On Monday, MoviePass’s parent company, Helios & Matheson, revealed that it has agreed to acquire Emmett Furla Oasis Films (EFO) with an unspecified amount of cash and stock. The complicated announcement also claims the two companies have formed a new production studio called MoviePass Films LLC. MoviePass will take over ownership of the 80 films in EFO’s library like End of Watch and Lone Survivor as well as its current production slate, which includes an adaptation of the Atari game Asteroids and Martin Scorsese’s The Irishman.


MoviePass CEO Mitch Lowe told Variety, “This signals our long-term commitment to the movie business. We’re here for the long haul.” It’s a bold claim and a bold move for a company that admitted it only had $15.7 million in the bank earlier this month. As it tries to convince movie theaters to work out a deal to share in profits, it’s shelling out full price for all those unlimited daily tickets while subscribers only pay $9.99 per month. At last count, MoviePass was spending $21.7 million a month to fuel its operation and rapid growth.
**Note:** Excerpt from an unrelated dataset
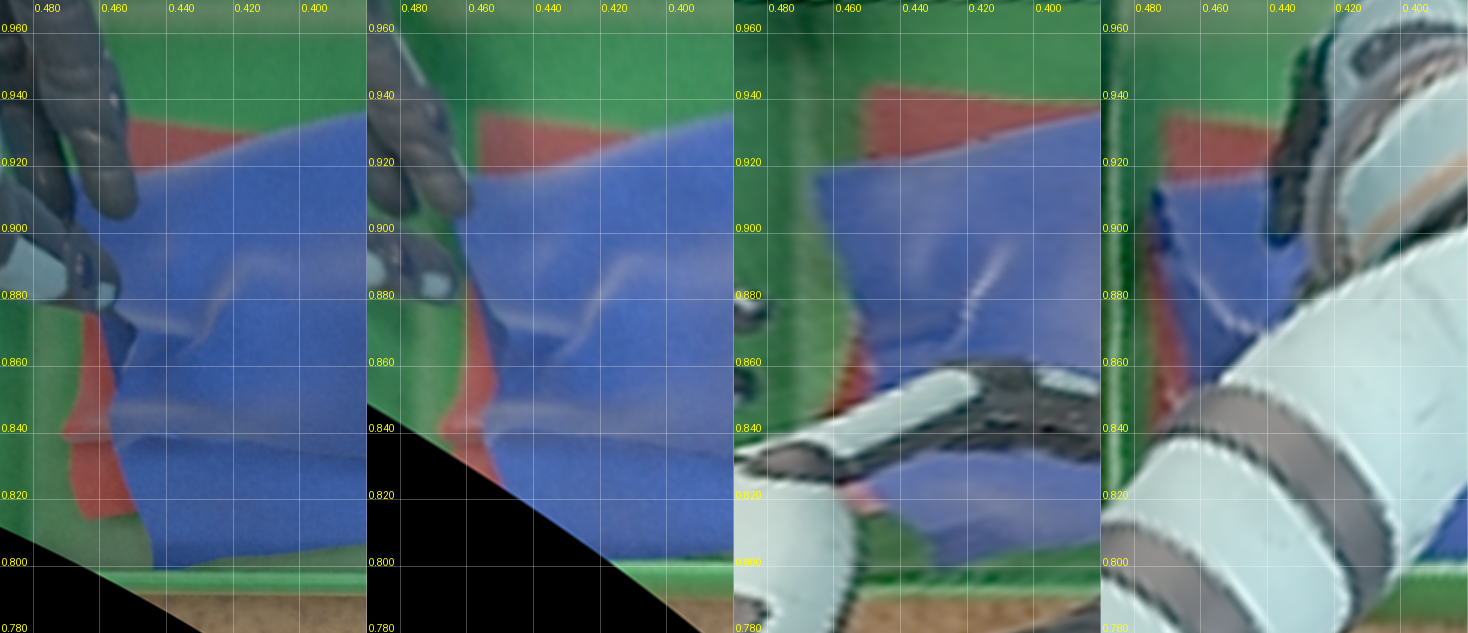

Lowe later clarified that the company also has access to a $300 million credit line and could keep going for another 17 months... maybe.

We’ve already seen signals that MoviePass wants to have a larger stake in the movie industry beyond being a ticket supplier. It bought Moviefone in April, and it made its first film acquisition back in January at the Sundance Film Festival. At Sundance, it insisted it was only looking to buy a small piece of films it believed in, but today’s news indicates it has far grander ambitions.
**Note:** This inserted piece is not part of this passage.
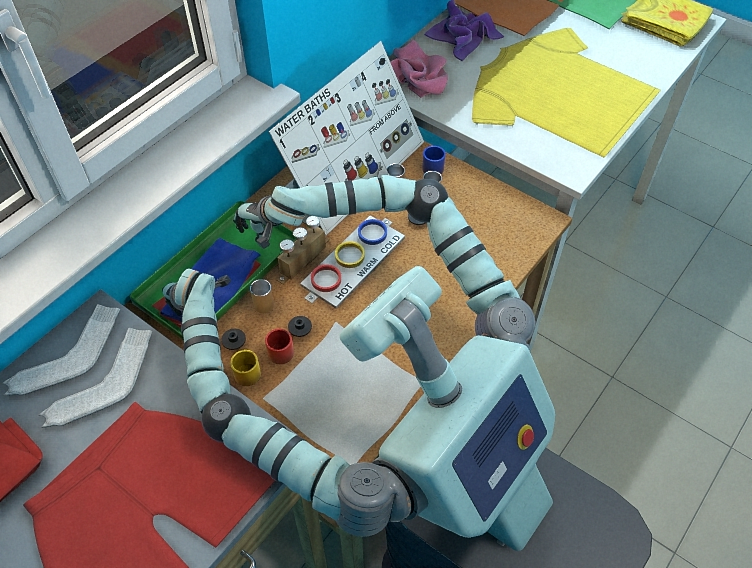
The EFO library ranges from forgotten Nicolas Cage thrillers to prestige pics like Martin Scorsese’s Silence. It seems to be a relatively pragmatic company with profitable films, but it’s simply baffling that MoviePass is confident it can take on more liabilities while its core business is on such seemingly shaky ground. Its rival Sinemia has more modest plans that are still a good deal, and its been gaining ground. And the big movie theater chains have shown no public signs that they’re eager to strike a deal with MoviePass for revenue share.
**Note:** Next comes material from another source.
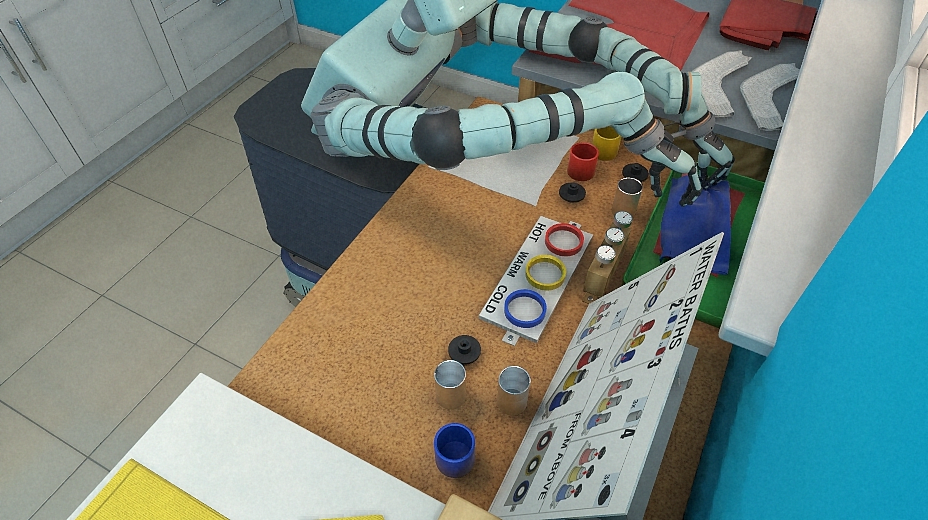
Until this point, most of MoviePass’s moves have appeared to be all about gaining some leverage and showing that it can promote the hell out of a movie through its app. The only clear rational here is that it wants to show off that proof of concept with a bunch of movies as fast as possible. If it can turn the upcoming Escape Plan 2 and Escape Plan 3 starring Sylvester Stallone into solid hits, I can only say that it will be making a pretty strong case for itself.